Slow Roasted Parchment Wrapped Lamb: This is without a doubt one of the best ways to cook lamb. If you are looking for a slow roasted lamb recipe – look no further. Quaranteed tender, juicy and delicious lamb every time.
Author: Nectaria
Servings: 6-8 people
INGREDIENTS
3500 gr./ 123.45 oz. lamb leg and ribs in large pieces
½ cup mustard
1½ tablespoon dried thyme
¾ tablespoon dried oregano
½ tablespoon sweet paprika
1 teaspoon curry powder
zest of two lemons
salt and freshly ground black pepper for seasoning
2 medium red onions, cut in chunks
2 red bell peppers, cut in chunks
10 cloves, halved
¼ cup olive oil
INSTRUCTIONS
Remove the lamb from the fridge 1 hour before you want to cook it, to let it come up to room temperature.
Preheat oven to 200℃/390℉.
Season the lamb with sea salt and freshly ground black pepper.
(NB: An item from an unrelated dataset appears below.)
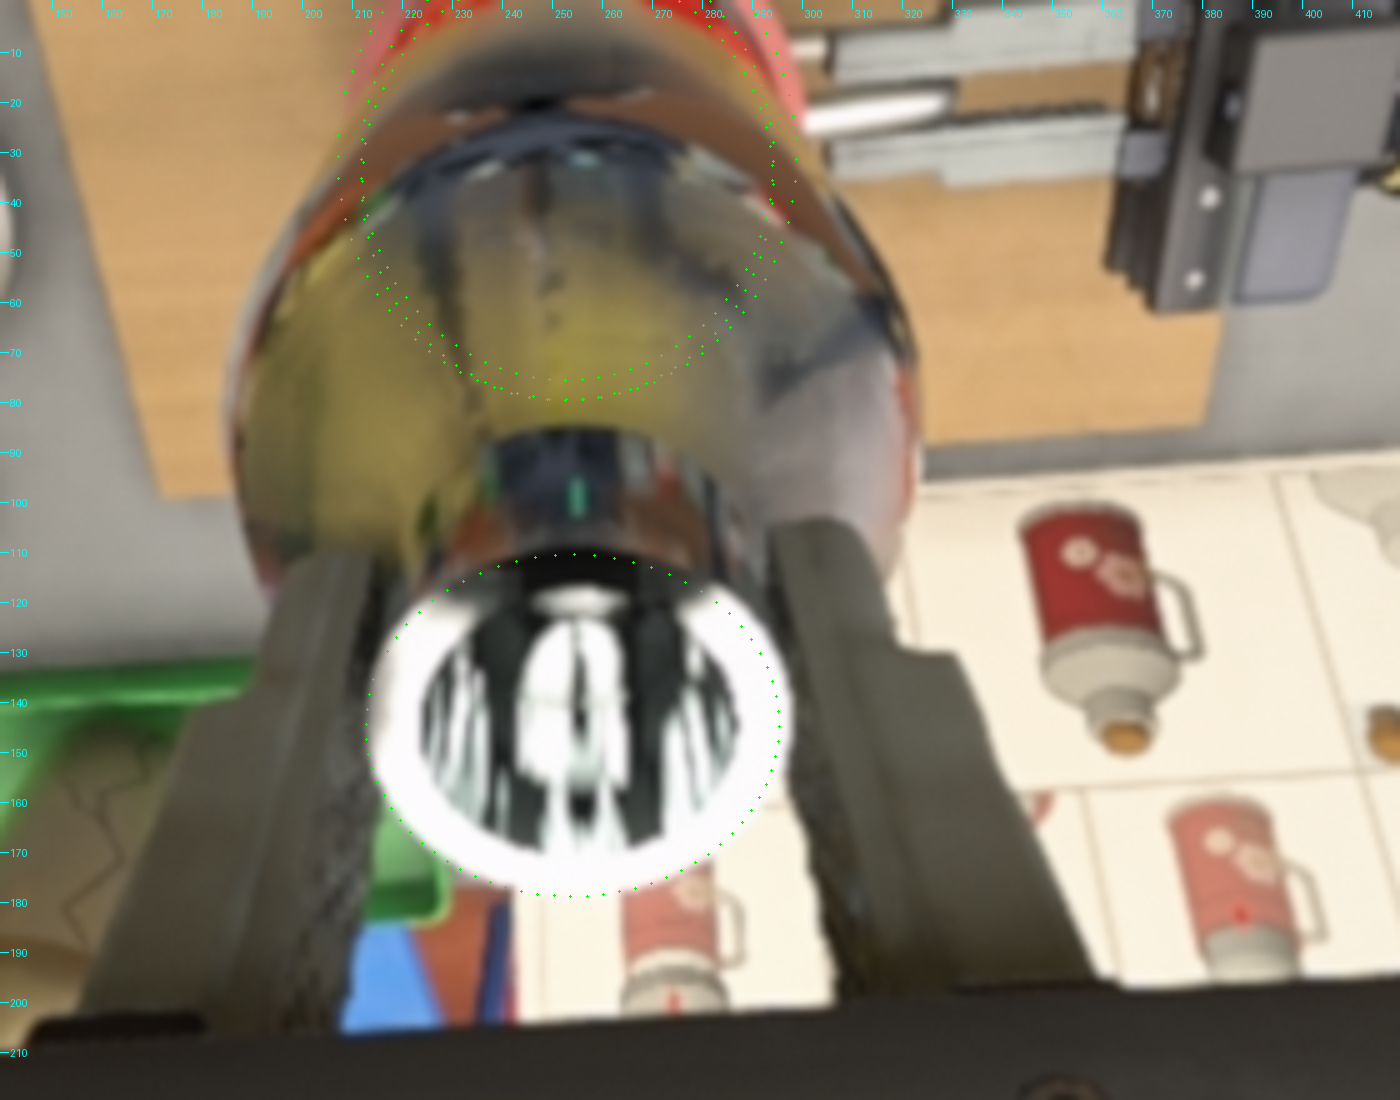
Add lamb and all the rest of the ingredients to a big bowl and mix well to combine.
Arrange a couple of large sheets of parchment paper on a work surface. Set all the combined ingredients on top of the parchment paper.
Wrap with the parchment paper and aluminum foil. Place on a baking pan and roast for 20 minutes. After 20 minutes reduce oven heat to 150℃/300℉ and roast for 3-½ hours.
After 3- ½ hours uncover, increase the temperature to 200℃/390℉, open the paper and foil and cook for a further 20 minutes or until golden brown.
Serve the lamb with crispy roasted potatoes, Greek salad, Tzatziki sauce and pita bread.